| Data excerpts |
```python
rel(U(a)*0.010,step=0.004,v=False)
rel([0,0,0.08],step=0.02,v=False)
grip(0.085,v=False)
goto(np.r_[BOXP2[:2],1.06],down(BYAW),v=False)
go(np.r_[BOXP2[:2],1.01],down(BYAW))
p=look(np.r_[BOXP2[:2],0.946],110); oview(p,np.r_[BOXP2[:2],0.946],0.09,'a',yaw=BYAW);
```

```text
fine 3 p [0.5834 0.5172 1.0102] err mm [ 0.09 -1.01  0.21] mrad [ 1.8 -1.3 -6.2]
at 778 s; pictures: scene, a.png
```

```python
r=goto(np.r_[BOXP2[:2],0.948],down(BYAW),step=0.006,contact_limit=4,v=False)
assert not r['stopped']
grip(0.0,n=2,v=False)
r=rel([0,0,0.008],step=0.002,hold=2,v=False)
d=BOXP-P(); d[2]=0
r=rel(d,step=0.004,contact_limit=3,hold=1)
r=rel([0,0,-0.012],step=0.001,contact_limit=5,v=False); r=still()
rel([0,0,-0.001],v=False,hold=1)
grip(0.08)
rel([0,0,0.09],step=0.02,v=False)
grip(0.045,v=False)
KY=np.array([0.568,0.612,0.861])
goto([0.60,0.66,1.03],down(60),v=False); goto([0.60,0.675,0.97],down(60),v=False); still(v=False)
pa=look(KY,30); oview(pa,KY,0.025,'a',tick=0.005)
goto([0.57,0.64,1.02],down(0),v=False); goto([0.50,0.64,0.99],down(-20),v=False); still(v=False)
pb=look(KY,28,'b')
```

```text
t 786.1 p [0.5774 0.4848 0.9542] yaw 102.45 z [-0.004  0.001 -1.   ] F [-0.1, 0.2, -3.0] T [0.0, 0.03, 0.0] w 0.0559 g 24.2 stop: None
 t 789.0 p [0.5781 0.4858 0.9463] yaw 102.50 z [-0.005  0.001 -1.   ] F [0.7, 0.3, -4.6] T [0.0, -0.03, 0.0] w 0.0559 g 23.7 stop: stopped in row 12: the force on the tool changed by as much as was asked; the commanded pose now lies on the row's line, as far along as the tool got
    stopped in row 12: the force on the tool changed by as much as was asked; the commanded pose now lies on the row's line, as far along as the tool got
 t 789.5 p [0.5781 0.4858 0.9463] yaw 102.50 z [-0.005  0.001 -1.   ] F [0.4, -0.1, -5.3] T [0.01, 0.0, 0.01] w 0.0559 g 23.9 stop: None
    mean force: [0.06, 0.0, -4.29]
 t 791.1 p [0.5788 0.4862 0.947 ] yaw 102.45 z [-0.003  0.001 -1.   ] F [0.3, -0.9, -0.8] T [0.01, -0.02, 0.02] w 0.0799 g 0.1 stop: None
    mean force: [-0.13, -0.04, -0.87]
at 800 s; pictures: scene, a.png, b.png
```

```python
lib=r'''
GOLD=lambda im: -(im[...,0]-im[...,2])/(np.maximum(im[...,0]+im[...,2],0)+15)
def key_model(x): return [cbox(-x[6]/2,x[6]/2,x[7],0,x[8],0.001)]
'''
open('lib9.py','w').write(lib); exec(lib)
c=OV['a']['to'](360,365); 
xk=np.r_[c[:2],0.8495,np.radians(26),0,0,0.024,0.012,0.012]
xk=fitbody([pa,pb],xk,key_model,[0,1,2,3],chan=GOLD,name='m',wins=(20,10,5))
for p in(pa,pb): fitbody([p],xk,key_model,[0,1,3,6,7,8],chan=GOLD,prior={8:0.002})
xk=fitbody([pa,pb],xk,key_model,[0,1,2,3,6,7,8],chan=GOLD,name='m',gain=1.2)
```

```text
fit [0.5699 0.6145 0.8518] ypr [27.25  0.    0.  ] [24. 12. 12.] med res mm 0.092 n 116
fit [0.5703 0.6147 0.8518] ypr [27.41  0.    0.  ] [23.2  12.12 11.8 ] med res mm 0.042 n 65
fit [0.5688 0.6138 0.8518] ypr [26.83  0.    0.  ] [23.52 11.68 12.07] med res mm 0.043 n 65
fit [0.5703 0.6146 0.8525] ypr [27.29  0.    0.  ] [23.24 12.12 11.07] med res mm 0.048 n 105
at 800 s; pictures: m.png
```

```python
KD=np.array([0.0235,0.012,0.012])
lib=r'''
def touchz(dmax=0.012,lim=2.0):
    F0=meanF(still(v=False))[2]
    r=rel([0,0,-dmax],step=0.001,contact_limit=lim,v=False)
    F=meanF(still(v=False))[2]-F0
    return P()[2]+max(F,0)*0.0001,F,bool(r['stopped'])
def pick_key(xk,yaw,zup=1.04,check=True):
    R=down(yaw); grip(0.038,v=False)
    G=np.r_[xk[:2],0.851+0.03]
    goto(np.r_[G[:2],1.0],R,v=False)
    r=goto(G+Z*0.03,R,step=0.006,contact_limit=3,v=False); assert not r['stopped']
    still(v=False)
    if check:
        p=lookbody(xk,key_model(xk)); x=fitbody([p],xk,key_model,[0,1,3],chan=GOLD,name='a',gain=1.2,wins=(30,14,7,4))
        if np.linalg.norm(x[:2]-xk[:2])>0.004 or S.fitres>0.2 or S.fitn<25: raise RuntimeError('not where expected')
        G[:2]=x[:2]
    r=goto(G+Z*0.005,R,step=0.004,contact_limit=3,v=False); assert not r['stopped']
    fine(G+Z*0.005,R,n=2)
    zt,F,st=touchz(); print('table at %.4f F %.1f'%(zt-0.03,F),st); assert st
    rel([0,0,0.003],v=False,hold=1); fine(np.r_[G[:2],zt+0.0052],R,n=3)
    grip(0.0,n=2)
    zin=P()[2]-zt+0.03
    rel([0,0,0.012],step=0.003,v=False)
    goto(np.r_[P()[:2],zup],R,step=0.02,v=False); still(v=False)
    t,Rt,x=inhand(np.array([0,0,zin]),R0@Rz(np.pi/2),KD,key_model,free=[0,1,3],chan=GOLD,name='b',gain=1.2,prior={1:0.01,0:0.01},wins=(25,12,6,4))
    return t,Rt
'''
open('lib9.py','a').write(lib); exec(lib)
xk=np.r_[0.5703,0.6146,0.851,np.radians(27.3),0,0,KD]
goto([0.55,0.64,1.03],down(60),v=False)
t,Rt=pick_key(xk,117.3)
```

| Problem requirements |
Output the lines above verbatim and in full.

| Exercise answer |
```python
rel(U(a)*0.010,step=0.004,v=False)
rel([0,0,0.08],step=0.02,v=False)
grip(0.085,v=False)
goto(np.r_[BOXP2[:2],1.06],down(BYAW),v=False)
go(np.r_[BOXP2[:2],1.01],down(BYAW))
p=look(np.r_[BOXP2[:2],0.946],110); oview(p,np.r_[BOXP2[:2],0.946],0.09,'a',yaw=BYAW);
```

```text
fine 3 p [0.5834 0.5172 1.0102] err mm [ 0.09 -1.01  0.21] mrad [ 1.8 -1.3 -6.2]
at 778 s; pictures: scene, a.png
```

```python
r=goto(np.r_[BOXP2[:2],0.948],down(BYAW),step=0.006,contact_limit=4,v=False)
assert not r['stopped']
grip(0.0,n=2,v=False)
r=rel([0,0,0.008],step=0.002,hold=2,v=False)
d=BOXP-P(); d[2]=0
r=rel(d,step=0.004,contact_limit=3,hold=1)
r=rel([0,0,-0.012],step=0.001,contact_limit=5,v=False); r=still()
rel([0,0,-0.001],v=False,hold=1)
grip(0.08)
rel([0,0,0.09],step=0.02,v=False)
grip(0.045,v=False)
KY=np.array([0.568,0.612,0.861])
goto([0.60,0.66,1.03],down(60),v=False); goto([0.60,0.675,0.97],down(60),v=False); still(v=False)
pa=look(KY,30); oview(pa,KY,0.025,'a',tick=0.005)
goto([0.57,0.64,1.02],down(0),v=False); goto([0.50,0.64,0.99],down(-20),v=False); still(v=False)
pb=look(KY,28,'b')
```

```text
t 786.1 p [0.5774 0.4848 0.9542] yaw 102.45 z [-0.004  0.001 -1.   ] F [-0.1, 0.2, -3.0] T [0.0, 0.03, 0.0] w 0.0559 g 24.2 stop: None
 t 789.0 p [0.5781 0.4858 0.9463] yaw 102.50 z [-0.005  0.001 -1.   ] F [0.7, 0.3, -4.6] T [0.0, -0.03, 0.0] w 0.0559 g 23.7 stop: stopped in row 12: the force on the tool changed by as much as was asked; the commanded pose now lies on the row's line, as far along as the tool got
    stopped in row 12: the force on the tool changed by as much as was asked; the commanded pose now lies on the row's line, as far along as the tool got
 t 789.5 p [0.5781 0.4858 0.9463] yaw 102.50 z [-0.005  0.001 -1.   ] F [0.4, -0.1, -5.3] T [0.01, 0.0, 0.01] w 0.0559 g 23.9 stop: None
    mean force: [0.06, 0.0, -4.29]
 t 791.1 p [0.5788 0.4862 0.947 ] yaw 102.45 z [-0.003  0.001 -1.   ] F [0.3, -0.9, -0.8] T [0.01, -0.02, 0.02] w 0.0799 g 0.1 stop: None
    mean force: [-0.13, -0.04, -0.87]
at 800 s; pictures: scene, a.png, b.png
```

```python
lib=r'''
GOLD=lambda im: -(im[...,0]-im[...,2])/(np.maximum(im[...,0]+im[...,2],0)+15)
def key_model(x): return [cbox(-x[6]/2,x[6]/2,x[7],0,x[8],0.001)]
'''
open('lib9.py','w').write(lib); exec(lib)
c=OV['a']['to'](360,365); 
xk=np.r_[c[:2],0.8495,np.radians(26),0,0,0.024,0.012,0.012]
xk=fitbody([pa,pb],xk,key_model,[0,1,2,3],chan=GOLD,name='m',wins=(20,10,5))
for p in(pa,pb): fitbody([p],xk,key_model,[0,1,3,6,7,8],chan=GOLD,prior={8:0.002})
xk=fitbody([pa,pb],xk,key_model,[0,1,2,3,6,7,8],chan=GOLD,name='m',gain=1.2)
```

```text
fit [0.5699 0.6145 0.8518] ypr [27.25  0.    0.  ] [24. 12. 12.] med res mm 0.092 n 116
fit [0.5703 0.6147 0.8518] ypr [27.41  0.    0.  ] [23.2  12.12 11.8 ] med res mm 0.042 n 65
fit [0.5688 0.6138 0.8518] ypr [26.83  0.    0.  ] [23.52 11.68 12.07] med res mm 0.043 n 65
fit [0.5703 0.6146 0.8525] ypr [27.29  0.    0.  ] [23.24 12.12 11.07] med res mm 0.048 n 105
at 800 s; pictures: m.png
```

```python
KD=np.array([0.0235,0.012,0.012])
lib=r'''
def touchz(dmax=0.012,lim=2.0):
    F0=meanF(still(v=False))[2]
    r=rel([0,0,-dmax],step=0.001,contact_limit=lim,v=False)
    F=meanF(still(v=False))[2]-F0
    return P()[2]+max(F,0)*0.0001,F,bool(r['stopped'])
def pick_key(xk,yaw,zup=1.04,check=True):
    R=down(yaw); grip(0.038,v=False)
    G=np.r_[xk[:2],0.851+0.03]
    goto(np.r_[G[:2],1.0],R,v=False)
    r=goto(G+Z*0.03,R,step=0.006,contact_limit=3,v=False); assert not r['stopped']
    still(v=False)
    if check:
        p=lookbody(xk,key_model(xk)); x=fitbody([p],xk,key_model,[0,1,3],chan=GOLD,name='a',gain=1.2,wins=(30,14,7,4))
        if np.linalg.norm(x[:2]-xk[:2])>0.004 or S.fitres>0.2 or S.fitn<25: raise RuntimeError('not where expected')
        G[:2]=x[:2]
    r=goto(G+Z*0.005,R,step=0.004,contact_limit=3,v=False); assert not r['stopped']
    fine(G+Z*0.005,R,n=2)
    zt,F,st=touchz(); print('table at %.4f F %.1f'%(zt-0.03,F),st); assert st
    rel([0,0,0.003],v=False,hold=1); fine(np.r_[G[:2],zt+0.0052],R,n=3)
    grip(0.0,n=2)
    zin=P()[2]-zt+0.03
    rel([0,0,0.012],step=0.003,v=False)
    goto(np.r_[P()[:2],zup],R,step=0.02,v=False); still(v=False)
    t,Rt,x=inhand(np.array([0,0,zin]),R0@Rz(np.pi/2),KD,key_model,free=[0,1,3],chan=GOLD,name='b',gain=1.2,prior={1:0.01,0:0.01},wins=(25,12,6,4))
    return t,Rt
'''
open('lib9.py','a').write(lib); exec(lib)
xk=np.r_[0.5703,0.6146,0.851,np.radians(27.3),0,0,KD]
goto([0.55,0.64,1.03],down(60),v=False)
t,Rt=pick_key(xk,117.3)
```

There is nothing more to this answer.